The exercise gives us two functions, \(c(x)\) and \(s(x)\), and asks us to show they're differentiable on the entire number line. This involves computing their derivatives using given properties.
Differentiability, as shown in this exercise, involves verifying that the derivatives exist and that the functions smoothly oscillate, which is confirmed by applying the chain rule and product rule to find the derivatives. Thus, differentiable functions like \(c(x)\) and \(s(x)\) are essential in modeling and predicting behavior smoothly and continuously.

Chain Rule

The chain rule is a powerful method in differential calculus used to find the derivative of composite functions. It tells us how to differentiate a function inside another function. If you have two differentiable functions \(f\) and \(g\), the chain rule says that the derivative of their composite \(f(g(x))\) is \(f'(g(x)) \cdot g'(x)\).
In the exercise, the problem uses the chain rule implicitly when differentiating functions like \(c(x+y)\) and \(s(x+y)\). By breaking these into simpler parts, we can differentiate \(c(x+y)\) and \(s(x+y)\) as combinations of \(c(x), c(y), s(x),\) and \(s(y)\) using this rule.

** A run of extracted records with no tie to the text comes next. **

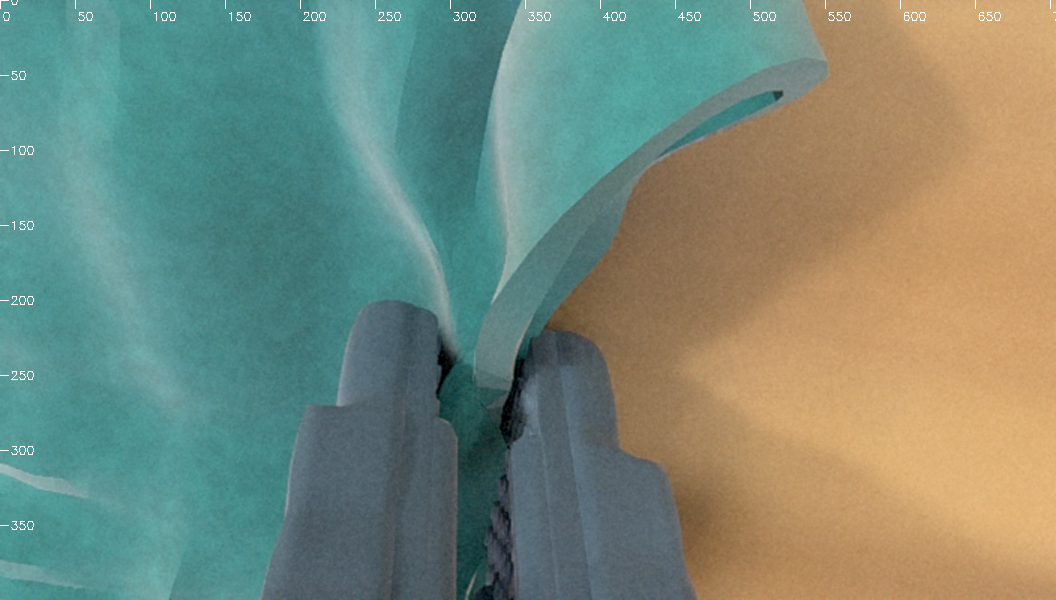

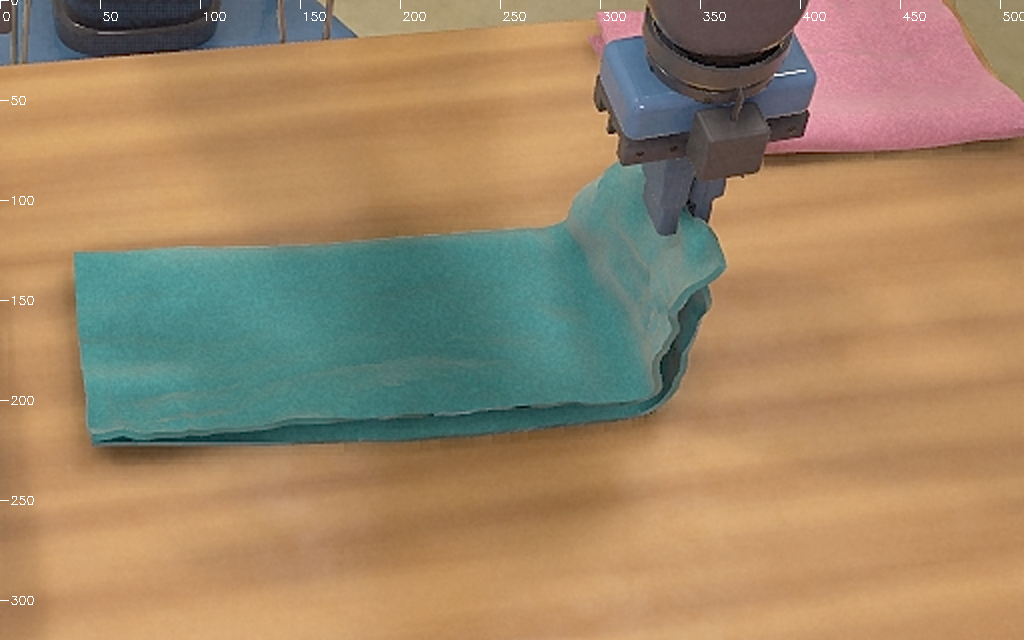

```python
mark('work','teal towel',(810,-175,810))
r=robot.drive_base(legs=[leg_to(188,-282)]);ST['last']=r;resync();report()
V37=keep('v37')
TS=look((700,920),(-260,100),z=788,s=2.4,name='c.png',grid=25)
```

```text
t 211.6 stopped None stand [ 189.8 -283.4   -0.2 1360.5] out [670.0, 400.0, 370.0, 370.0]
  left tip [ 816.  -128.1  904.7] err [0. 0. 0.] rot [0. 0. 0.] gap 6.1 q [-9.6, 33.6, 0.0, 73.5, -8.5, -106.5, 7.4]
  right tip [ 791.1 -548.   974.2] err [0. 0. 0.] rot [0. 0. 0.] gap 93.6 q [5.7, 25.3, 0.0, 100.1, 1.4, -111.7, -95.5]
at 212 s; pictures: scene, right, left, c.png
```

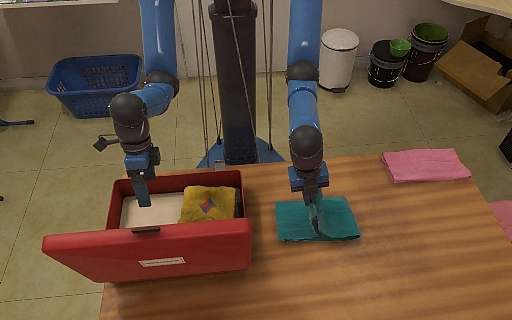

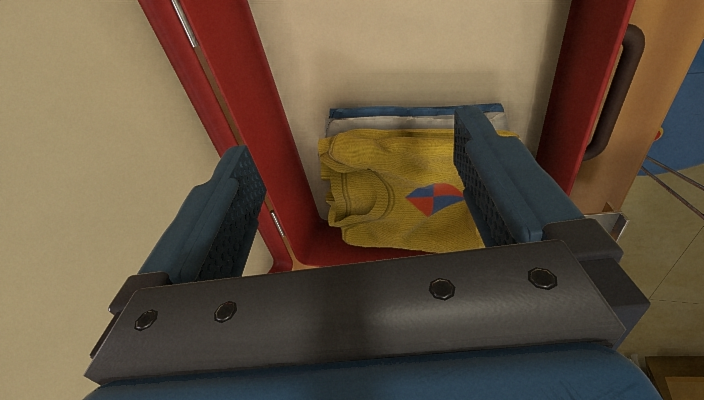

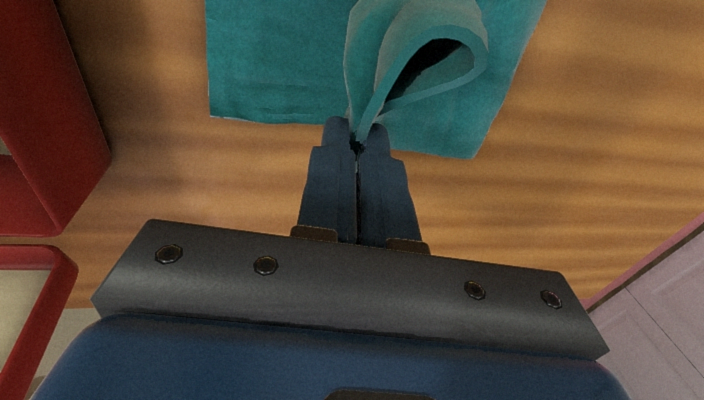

• Differentiate the outer function keeping the inner function unchanged.
• Multiply it by the derivative of the inner function.

Understanding the chain rule is crucial because it helps in managing complex expressions that involve nested functions, making it easier to handle in calculus.

Linear Differential Equations

Linear differential equations are equations that relate a function to its derivatives. They appear in many natural phenomena modeling and are pivotal in mathematical analysis. These equations are vast, but the basic form can often be expressed as something like \(a(x)y' + b(x)y = c(x)\).
The challenge in the exercise was to find \(c(x)\) and \(s(x)\) using a system of linear differential equations derived from the derivatives: \(c'(y) = a c(y) - b s(y)\) and \(s'(y) = b c(y) + a s(y)\). By solving these equations, one can find explicit expressions for \(c(x)\) and \(s(x)\). Techniques like diagonalization of matrices or finding eigenvectors can simplify solving these systems.
They help determine the behavior of systems modeled by such equations, often leading to solutions that describe wave-like or oscillatory movements, which are applicable in various fields such as physics and engineering.